Vodafone stock slips as buyback rolls on; traders eye May results

February 12, 2026
Vodafone stock slips as buyback rolls on; traders eye May results

London, Feb 12, 2026, 08:29 GMT — Regular session

  • Vodafone shares down 1.4% in early London trade
  • Company disclosed another 13.0 million shares bought back under its new €500 million programme
  • Next focus is the May 12 full-year results and buyback pace into the May deadline

Vodafone shares fell 1.4% to 112.9 pence at 0829 GMT on Thursday, giving back some of the prior session’s lift as the telecoms group kept chipping away at its share buyback. (MarketScreener UK)

The move matters because Vodafone’s stock has run hard. It is up about 64% over the past year and has been trading close to its 52-week high, which makes early stumbles stand out. (Investing)

For investors, the near-term story is less about one day’s tape and more about whether capital returns can sit alongside a steadier business in Germany and the UK. Buybacks shrink the share count, which can lift earnings per share, but they do not change how fiercely operators compete for customers.

In a regulatory notice on Thursday, Vodafone said it bought 13,000,307 shares on Feb. 11 at a volume-weighted average price of 113.27 pence, with trades ranging from 111.65 pence to 114.00 pence. It said it would hold the shares in treasury, meaning the company keeps them rather than cancelling them immediately. (London South East)

A day earlier, Vodafone said it had purchased 22,306,532 shares on Feb. 10 at a volume-weighted average price of 113.18 pence. That notice showed prices between 112.30 pence and 114.75 pence. (TradingView)

The shares ended Wednesday up 2.7% at about £1.15, market data showed, after flirting with a multi-year high. Thursday’s dip left the stock still within striking distance of the week’s peak. (MarketWatch)

Vodafone’s pullback came as European shares hit a record high on Thursday, driven by a string of company earnings. Stock-specific moves have been sharp, and Vodafone has not escaped that churn. (Reuters)

Last week, Vodafone stuck to its full-year outlook and said it expected profit and free cash flow — cash left after capital spending — to come in at the upper end of its guidance range. Chief Executive Margherita Della Valle told Reuters the German business was making progress, but “the market remains competitive”. (Reuters)

Vodafone launched the current €500 million repurchase programme on Feb. 5 and said it would run until no later than May 11. Under the structure, Goldman Sachs International buys shares in the market and sells them back to Vodafone, the company said. (London South East)

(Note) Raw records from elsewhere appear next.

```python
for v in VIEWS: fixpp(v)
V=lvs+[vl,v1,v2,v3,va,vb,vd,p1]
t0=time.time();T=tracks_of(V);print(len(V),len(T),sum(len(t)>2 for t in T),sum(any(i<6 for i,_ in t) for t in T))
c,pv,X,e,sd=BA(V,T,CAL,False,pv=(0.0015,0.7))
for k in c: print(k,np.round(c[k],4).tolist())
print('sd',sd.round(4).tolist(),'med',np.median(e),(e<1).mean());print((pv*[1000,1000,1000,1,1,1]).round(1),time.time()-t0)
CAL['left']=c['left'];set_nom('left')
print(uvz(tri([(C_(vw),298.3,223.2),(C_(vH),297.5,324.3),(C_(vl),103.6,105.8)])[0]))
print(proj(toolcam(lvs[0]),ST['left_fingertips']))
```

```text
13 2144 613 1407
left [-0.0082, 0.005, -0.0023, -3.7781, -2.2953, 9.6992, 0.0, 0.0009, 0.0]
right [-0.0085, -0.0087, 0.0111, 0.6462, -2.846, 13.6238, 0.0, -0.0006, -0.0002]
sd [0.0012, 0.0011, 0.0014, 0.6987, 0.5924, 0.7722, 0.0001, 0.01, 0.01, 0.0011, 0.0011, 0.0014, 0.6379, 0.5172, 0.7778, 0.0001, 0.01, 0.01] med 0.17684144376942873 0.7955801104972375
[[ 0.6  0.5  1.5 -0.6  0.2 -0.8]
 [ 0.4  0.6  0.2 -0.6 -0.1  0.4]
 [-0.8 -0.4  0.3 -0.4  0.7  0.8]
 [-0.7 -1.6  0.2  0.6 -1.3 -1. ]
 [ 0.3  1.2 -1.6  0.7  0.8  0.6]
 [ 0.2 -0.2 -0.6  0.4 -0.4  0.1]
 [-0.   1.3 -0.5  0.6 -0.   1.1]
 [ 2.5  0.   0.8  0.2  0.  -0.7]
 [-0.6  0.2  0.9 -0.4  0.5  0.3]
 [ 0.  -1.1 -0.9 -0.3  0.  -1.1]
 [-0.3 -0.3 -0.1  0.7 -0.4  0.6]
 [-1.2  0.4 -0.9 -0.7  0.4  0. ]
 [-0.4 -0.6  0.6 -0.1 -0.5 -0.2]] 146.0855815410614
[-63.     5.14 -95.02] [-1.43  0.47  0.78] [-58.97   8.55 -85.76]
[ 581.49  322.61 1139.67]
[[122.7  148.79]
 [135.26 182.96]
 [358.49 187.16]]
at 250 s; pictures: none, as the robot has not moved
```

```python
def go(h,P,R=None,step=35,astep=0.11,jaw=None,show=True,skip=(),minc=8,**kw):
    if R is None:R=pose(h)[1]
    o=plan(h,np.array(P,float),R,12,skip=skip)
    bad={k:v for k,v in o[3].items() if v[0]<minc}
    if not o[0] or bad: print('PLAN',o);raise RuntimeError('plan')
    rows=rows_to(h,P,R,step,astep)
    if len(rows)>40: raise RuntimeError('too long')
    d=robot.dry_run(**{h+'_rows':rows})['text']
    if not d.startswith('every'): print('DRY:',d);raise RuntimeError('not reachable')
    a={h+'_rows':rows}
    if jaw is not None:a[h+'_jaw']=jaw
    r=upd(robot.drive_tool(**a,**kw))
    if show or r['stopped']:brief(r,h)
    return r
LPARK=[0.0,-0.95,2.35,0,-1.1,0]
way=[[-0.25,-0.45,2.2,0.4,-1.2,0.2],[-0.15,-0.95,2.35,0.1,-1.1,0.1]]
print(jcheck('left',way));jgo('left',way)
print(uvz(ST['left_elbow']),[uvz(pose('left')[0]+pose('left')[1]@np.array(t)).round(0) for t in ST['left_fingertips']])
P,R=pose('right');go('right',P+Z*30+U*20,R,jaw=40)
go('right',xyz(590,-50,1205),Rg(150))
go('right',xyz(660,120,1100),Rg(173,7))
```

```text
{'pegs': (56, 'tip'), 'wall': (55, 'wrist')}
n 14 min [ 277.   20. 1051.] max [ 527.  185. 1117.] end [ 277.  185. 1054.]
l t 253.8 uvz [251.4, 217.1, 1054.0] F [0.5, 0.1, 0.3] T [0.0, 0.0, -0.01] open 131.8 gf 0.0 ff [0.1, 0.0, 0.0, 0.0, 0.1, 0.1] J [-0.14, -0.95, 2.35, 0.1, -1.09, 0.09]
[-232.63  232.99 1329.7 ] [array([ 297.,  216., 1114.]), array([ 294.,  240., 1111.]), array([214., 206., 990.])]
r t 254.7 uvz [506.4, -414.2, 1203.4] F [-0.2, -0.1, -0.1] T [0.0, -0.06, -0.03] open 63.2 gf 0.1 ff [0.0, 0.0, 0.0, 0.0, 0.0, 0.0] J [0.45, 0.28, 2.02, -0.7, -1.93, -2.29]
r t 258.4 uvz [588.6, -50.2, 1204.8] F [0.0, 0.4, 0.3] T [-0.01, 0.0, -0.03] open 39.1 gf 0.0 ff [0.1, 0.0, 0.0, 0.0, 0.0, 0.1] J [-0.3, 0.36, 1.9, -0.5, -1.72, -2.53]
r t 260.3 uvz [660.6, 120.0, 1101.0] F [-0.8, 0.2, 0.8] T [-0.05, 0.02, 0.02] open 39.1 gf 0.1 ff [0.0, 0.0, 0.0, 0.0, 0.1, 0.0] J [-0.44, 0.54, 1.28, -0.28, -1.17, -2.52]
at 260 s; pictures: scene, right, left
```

But there is a clear risk case. If Germany’s recovery fades, or if price pressure forces deeper discounting in mobile and broadband, the buyback may not be enough to steady sentiment, particularly if cash generation misses expectations.

The next hard catalyst is Vodafone’s FY26 results on May 12. Investors will be looking for an update on Germany’s trajectory and how far the company gets through the buyback by its May deadline. (Vodafone)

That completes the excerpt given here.